Commercializing engineering: adapting to address industry needs

Spring 2016
g-Cold Chain Photo

McGoff (right) and Vincent say the $20,000 William and Rhea Seath Award was critical for them back in 2013 because “we had ideas, but no money. Customers want prototypes; prototypes cost money; money requires revenue via customers, but customers need to see prototypes before ordering. The Seath award helped us break out of a vicious circle and win our first contract by allowing us to pay for a prototype.”

 

This is the case with TemperPack—a company commercializing innovative, cold-chain packaging materials and processes that was developed by two Faculty of Engineering undergraduates: James McGoff, BEng’15, and Charles A. Vincent, BEng’13. The duo was helped along the way by our Faculty’s William and Rhea Seath Awards in Engineering Innovation and an award from McGill’s Dobson Centre for Entrepreneurship.

TemperPack Inc., founded in 2013, produces light-weight, highly insulating and environmentally friendly shipping containers to transport temperature sensitive materials such as perishable foods and medical supplies.

Compared with traditional shipping packaging, such as styrofoam containers, TemperPack substantially reduces the burden on the environment by using earth-friendly, compostable materials without compromising thermal performance.

During their Mining and Materials Engineering studies at McGill, McGoff and Vincent examined the unique properties of ‘aerogel’ as a coolant material. They developed a product they called LifePack, but as they shopped their ideas around, they soon realized that it was not going to be commercially viable.

Switching to our product

Speaking from the company’s head office in Richmond, Virginia, McGoff says the aerogel market is still maturing and there is not quite enough demand in packaging to justify the price point aerogel products require. “It’s an awesome material though,” he says, “and we’re definitely keeping an eye on it for the future.”
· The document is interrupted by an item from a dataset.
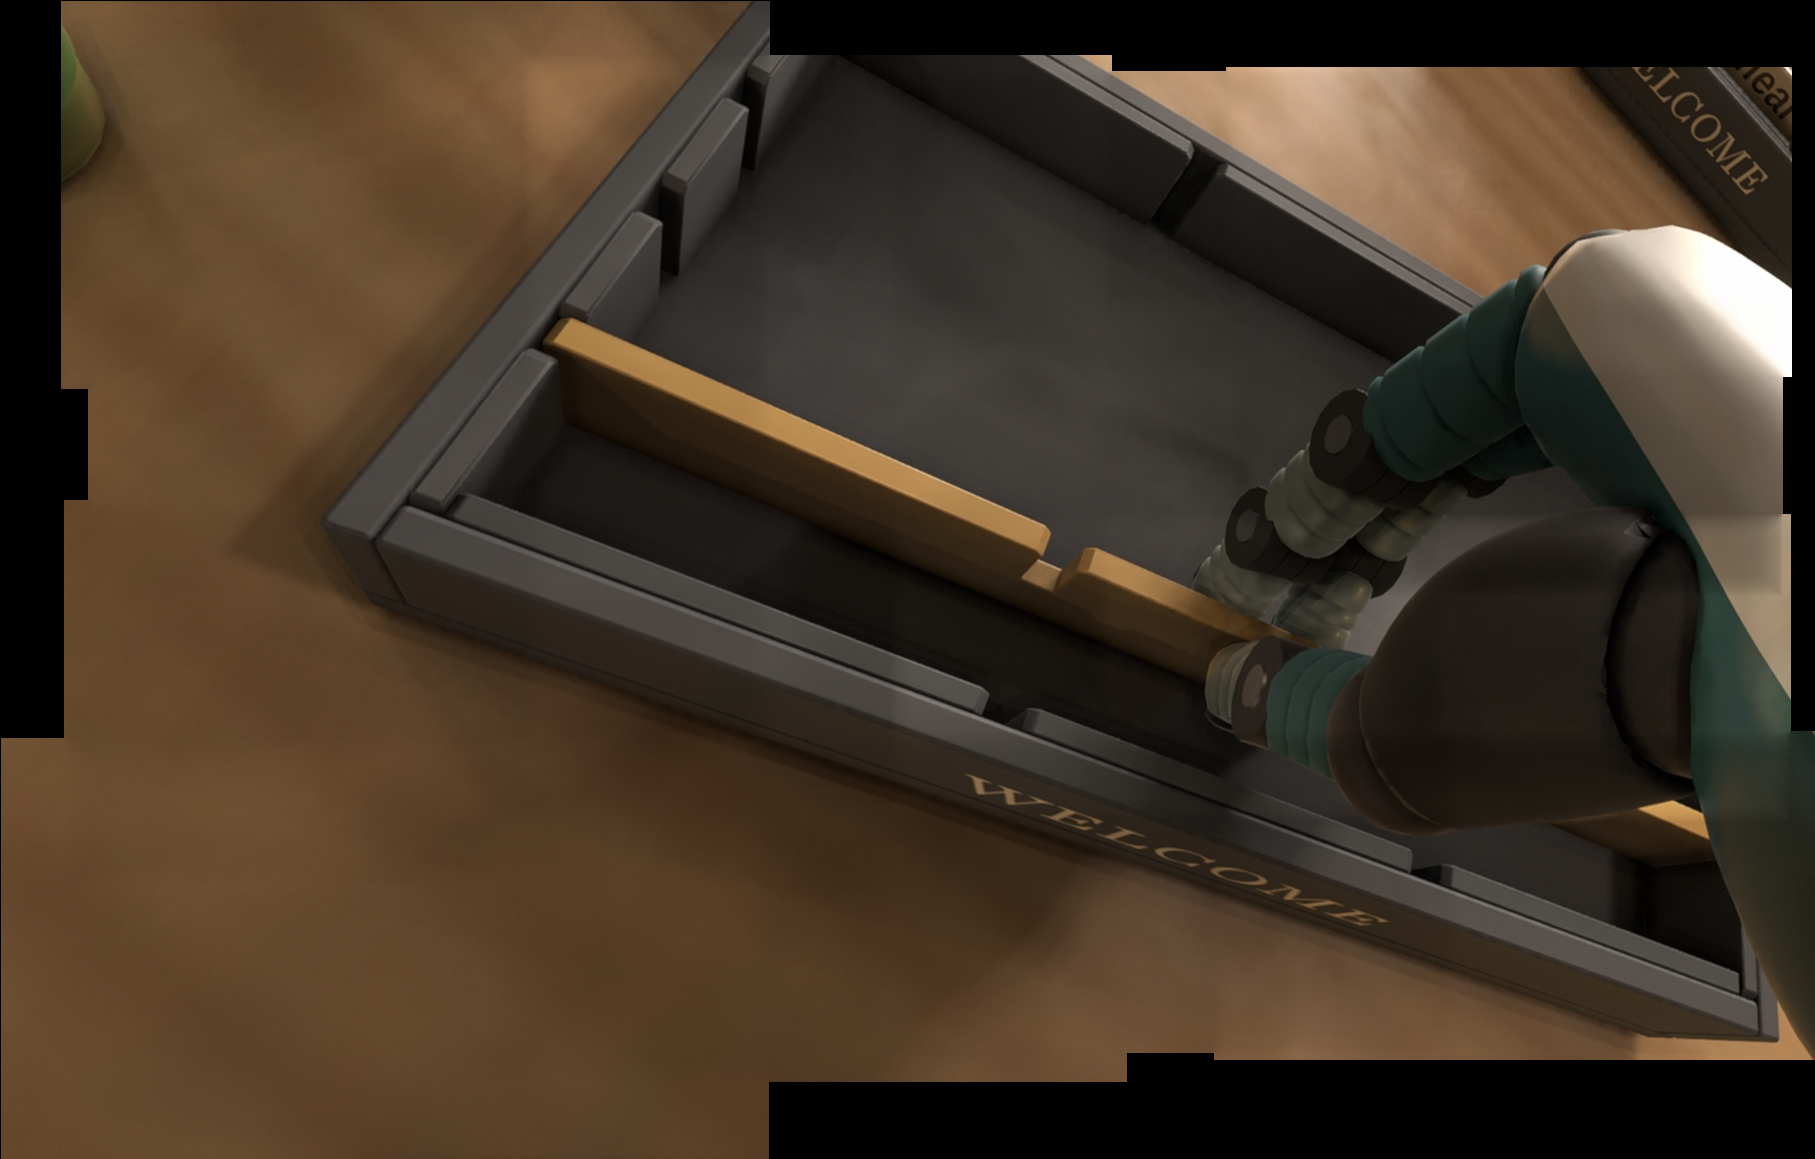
Instead, following the suggestions of their clients, the pair took a look at the insulating properties of natural fibres as an alternative to non-renewable materials.

The entrepreneurs realized that hundreds of millions of jute bags (used to transport products like coffee and cocoa beans) were being discarded in the U.S. every year and could be repurposed as insulation. McGoff and Vincent developed a manufacturing process to grind these bags up and reprocess the fibres into an insulating material through a technique that creates minimal contact between the fibres and maximizes the air to reduce heat conductivity.

In June 2015 they successfully launched Jutebox—an earth-conscious shipping container derived from 100% recycled plant fibers.

“Within six months we’d disrupted the once styrofoam-dominated market,” Vincent says, “and are now seeing industry leaders switching to our product.”

More compact and flexible than traditional packaging, TemperPack products offer low-cost, high-performance and compostable insulation for e-Commerce groceries. At present, TemperPack provides hundreds of thousands of packaging products to several of the largest e-Commerce food companies in the US, the UK and Canada.